A formação em contexto entende que é na atividade situada da escola, junto aos professores, crianças e famílias, especificamente nas práticas pedagógicas, que deve incidir o foco formador. A rede de pesquisadores se diferencia das tradicionais propostas que separam a formação da pesquisa e das práticas pedagógicas. Difere, ainda, de tradições comuns, de uso de “pacotes de treinamento”, vindas de hierarquias superiores, de ideologias que fragmentam a ação dos gestores, das questões pedagógicas, de cursos de formação contínua que se tornam descontínuos. Distancia-se de práticas que não ouvem as vozes de três protagonistas: crianças, professores/pedagogias e pais/comunidade.

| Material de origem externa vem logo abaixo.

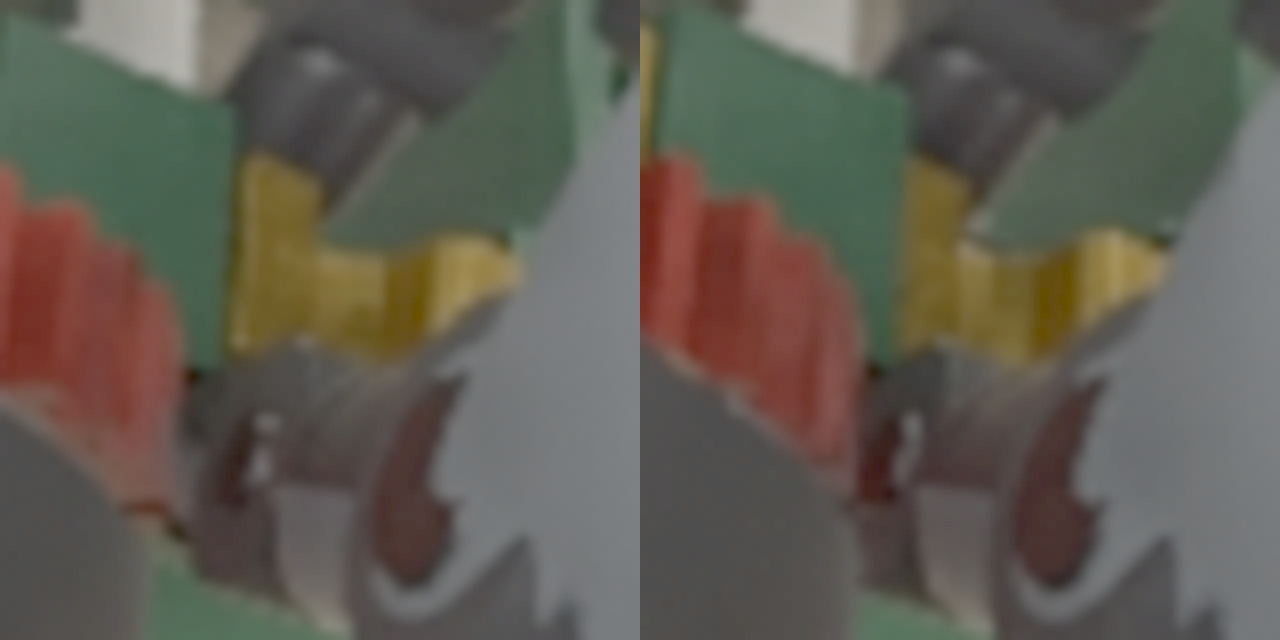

Com a colaboração dos professores João Formosinho e Júlia Oliveira-Formosinho, responsáveis pelo Projeto Infância do Instituto de Estudos da Criança da Universidade do Minho e da Associação Criança, ambos em Braga, Portugal, a equipe brasileira se organiza para criar uma rede de pesquisadores que trata da educação infantil.

A Faculdade de Educação da USP se insere no processo de internacionalização, com acordos de cooperação internacional, entre os quais cabe destacar o Capes/Grices: Infância/Formação/Pesquisa/Intervenção, que visa a formar professores para o segmento da infância (crianças de 0 a 10 anos).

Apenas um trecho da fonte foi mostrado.